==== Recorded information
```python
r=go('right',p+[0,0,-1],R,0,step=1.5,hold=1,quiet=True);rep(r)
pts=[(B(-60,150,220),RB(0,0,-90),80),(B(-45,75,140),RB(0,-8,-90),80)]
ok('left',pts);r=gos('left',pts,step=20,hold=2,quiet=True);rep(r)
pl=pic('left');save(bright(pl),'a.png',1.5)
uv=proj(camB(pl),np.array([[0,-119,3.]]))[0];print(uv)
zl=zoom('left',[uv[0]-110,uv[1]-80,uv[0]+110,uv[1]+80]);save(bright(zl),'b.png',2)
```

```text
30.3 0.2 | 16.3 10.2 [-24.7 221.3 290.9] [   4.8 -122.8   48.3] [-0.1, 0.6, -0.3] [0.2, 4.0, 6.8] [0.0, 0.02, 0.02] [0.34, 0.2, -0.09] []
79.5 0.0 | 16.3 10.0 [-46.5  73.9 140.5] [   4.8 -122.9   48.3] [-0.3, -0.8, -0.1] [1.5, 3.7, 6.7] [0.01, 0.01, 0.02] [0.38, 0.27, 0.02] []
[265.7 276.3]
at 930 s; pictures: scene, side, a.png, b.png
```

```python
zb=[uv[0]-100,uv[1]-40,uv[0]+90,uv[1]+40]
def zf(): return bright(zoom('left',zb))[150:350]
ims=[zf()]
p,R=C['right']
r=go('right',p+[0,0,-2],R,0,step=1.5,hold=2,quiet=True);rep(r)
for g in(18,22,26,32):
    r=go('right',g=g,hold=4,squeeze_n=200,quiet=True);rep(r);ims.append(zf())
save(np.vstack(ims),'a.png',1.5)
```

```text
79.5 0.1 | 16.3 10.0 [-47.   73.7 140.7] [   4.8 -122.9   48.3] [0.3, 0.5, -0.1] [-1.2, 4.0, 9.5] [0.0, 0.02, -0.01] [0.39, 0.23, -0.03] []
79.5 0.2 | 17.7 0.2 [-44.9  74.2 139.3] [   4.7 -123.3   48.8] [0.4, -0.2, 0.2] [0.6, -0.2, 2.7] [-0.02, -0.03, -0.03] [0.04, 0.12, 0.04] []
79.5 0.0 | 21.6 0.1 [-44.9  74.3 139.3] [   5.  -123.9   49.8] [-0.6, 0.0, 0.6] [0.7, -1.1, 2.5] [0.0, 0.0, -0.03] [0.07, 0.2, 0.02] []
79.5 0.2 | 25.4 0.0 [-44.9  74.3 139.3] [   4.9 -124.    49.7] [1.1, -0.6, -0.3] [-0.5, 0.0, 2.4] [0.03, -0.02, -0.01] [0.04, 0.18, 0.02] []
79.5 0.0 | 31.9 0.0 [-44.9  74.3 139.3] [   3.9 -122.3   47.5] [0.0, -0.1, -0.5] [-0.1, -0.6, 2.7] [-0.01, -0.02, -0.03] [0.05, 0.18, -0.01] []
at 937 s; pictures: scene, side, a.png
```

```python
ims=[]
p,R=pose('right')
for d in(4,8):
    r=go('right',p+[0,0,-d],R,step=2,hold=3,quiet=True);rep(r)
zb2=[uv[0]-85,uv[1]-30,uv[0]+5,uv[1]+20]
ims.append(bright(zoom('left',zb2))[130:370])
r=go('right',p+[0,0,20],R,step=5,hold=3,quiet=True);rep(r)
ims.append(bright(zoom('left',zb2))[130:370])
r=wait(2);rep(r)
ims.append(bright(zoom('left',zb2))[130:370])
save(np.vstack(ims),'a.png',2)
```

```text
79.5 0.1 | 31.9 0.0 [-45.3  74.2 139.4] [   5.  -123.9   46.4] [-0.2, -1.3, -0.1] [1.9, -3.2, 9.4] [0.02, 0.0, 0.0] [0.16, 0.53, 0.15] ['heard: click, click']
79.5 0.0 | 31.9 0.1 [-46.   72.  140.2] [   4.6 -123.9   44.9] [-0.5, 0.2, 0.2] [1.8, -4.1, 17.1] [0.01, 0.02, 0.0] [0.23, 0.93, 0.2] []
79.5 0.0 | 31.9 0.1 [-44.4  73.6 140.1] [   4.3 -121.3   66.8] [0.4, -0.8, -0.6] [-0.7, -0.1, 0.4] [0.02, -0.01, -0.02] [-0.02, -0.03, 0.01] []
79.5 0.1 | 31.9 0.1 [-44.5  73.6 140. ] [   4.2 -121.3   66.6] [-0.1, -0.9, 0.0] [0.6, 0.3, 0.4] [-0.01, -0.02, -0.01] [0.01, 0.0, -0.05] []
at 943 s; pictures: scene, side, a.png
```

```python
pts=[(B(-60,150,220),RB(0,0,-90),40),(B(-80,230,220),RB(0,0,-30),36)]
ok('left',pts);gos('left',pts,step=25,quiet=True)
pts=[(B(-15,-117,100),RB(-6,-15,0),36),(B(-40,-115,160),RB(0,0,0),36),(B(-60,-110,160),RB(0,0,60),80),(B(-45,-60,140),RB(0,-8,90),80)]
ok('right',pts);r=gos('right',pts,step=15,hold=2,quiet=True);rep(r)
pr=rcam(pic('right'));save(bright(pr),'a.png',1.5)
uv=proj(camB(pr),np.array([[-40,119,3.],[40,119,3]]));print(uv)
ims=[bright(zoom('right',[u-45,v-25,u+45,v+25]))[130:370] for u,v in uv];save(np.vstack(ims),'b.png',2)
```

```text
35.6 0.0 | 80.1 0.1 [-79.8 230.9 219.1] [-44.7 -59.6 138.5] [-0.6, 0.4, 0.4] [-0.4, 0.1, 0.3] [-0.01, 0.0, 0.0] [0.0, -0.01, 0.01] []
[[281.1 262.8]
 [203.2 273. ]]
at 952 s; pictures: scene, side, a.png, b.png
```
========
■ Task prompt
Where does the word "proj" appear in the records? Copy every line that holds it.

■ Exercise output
uv=proj(camB(pl),np.array([[0,-119,3.]]))[0];print(uv)
uv=proj(camB(pr),np.array([[-40,119,3.],[40,119,3]]));print(uv)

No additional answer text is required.